Elle inspira un grand coup et décida de lui révéler ce qu’elle s’apprêtait à lui dire en quittant Paris, quand il l’avait interrompue grossièrement :

— Le commissaire Lestaque, celui qui nous a interrogés ce matin…

— Oui, et alors ?

— Comme par hasard, il était au Paradis toute la semaine dernière à mater Mod comme un gros dégueulasse. Il lui a même fait livrer un bouquet.
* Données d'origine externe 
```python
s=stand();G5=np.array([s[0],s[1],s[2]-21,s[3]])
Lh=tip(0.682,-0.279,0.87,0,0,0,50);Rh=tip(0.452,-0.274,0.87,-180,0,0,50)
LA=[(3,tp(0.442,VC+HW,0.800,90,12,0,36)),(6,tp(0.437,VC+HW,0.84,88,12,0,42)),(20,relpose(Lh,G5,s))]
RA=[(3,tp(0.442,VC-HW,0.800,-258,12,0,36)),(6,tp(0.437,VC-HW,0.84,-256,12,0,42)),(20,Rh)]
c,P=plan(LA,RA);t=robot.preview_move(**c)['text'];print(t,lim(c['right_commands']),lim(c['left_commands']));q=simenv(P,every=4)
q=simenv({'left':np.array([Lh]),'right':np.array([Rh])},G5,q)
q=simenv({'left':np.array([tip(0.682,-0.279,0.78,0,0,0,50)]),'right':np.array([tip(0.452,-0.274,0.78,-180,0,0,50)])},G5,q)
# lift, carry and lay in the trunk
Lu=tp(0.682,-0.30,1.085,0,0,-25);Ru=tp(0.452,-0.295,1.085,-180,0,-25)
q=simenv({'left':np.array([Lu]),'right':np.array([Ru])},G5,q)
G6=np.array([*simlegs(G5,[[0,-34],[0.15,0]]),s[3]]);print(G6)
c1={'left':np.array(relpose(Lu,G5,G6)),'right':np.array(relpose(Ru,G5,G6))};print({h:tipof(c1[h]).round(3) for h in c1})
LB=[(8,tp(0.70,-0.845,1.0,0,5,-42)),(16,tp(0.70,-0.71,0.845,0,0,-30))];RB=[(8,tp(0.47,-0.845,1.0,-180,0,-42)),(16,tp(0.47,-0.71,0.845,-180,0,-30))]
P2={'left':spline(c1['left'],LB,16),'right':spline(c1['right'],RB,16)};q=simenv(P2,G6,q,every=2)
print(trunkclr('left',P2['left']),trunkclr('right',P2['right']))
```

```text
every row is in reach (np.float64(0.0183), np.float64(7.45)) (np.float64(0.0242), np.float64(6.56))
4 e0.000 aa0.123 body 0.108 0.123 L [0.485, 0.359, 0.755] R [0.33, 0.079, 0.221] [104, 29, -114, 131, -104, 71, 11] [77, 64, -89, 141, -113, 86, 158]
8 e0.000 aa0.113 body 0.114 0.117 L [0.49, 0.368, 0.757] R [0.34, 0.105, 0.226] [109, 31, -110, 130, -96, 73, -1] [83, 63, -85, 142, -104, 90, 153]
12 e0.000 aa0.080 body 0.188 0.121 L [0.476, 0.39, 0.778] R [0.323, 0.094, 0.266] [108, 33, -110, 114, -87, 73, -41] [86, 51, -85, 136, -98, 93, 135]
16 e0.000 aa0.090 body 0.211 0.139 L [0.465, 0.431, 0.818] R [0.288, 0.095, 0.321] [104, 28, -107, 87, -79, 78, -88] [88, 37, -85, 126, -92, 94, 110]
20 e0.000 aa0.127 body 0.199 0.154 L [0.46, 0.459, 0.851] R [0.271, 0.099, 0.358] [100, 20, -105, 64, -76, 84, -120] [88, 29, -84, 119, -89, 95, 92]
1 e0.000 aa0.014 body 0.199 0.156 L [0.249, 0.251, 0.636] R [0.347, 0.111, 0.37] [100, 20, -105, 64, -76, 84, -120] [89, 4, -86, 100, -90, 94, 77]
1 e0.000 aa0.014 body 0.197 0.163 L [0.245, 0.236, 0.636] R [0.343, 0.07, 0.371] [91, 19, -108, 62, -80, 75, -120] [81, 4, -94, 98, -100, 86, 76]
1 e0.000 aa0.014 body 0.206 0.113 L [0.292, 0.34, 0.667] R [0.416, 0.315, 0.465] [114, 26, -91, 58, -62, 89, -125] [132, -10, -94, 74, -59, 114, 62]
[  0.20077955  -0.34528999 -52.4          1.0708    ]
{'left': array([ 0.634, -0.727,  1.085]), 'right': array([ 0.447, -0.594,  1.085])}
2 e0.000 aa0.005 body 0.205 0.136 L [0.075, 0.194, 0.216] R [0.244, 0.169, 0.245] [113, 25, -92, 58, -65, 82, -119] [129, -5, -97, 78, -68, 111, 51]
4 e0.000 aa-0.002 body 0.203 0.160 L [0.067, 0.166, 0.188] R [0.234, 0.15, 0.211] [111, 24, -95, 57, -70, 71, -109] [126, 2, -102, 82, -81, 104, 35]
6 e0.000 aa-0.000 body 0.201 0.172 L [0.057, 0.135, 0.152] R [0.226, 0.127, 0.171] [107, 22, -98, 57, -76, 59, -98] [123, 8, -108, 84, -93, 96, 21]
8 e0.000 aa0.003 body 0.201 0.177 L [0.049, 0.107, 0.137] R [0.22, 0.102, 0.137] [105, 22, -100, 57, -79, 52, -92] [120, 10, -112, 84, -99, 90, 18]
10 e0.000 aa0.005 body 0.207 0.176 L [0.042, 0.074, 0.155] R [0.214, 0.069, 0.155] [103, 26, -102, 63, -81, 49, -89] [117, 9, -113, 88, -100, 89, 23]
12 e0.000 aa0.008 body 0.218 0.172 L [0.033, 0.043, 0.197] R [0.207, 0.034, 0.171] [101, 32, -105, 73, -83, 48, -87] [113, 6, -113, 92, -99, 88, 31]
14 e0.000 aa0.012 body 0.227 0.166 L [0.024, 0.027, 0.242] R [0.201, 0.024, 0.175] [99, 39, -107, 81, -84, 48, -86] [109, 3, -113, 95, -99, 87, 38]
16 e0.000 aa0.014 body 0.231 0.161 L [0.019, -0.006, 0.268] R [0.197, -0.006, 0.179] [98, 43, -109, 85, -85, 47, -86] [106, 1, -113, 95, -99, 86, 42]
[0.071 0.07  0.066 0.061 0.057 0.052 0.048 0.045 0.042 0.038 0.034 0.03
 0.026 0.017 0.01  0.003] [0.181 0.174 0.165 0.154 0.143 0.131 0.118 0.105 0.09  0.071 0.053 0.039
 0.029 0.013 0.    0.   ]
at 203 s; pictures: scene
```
— Lestaque connaissait Maud ? Pourquoi vous ne me l’avez pas dit tout de suite ? Il sait que vous l’avez reconnu ?

— Ah ça ! Il n’a pas longtemps fait son fier !

Elle blêmit en s’avisant subitement de quelque chose :

— C’est peut-être lui qui l’a tuée, finalement… Vous auriez vu ses yeux quand il la regardait ! Putain ! Si c’était lui qui avait envoyé l’autre tout casser chez moi ? Que va-t-on faire, Mehdi ?

— Vous, rien. Je vous pose et je repars. Je rentre à Paris parler aux enquêteurs du mystérieux père.

— Mais…

— On n’a pas le choix, on risque la taule.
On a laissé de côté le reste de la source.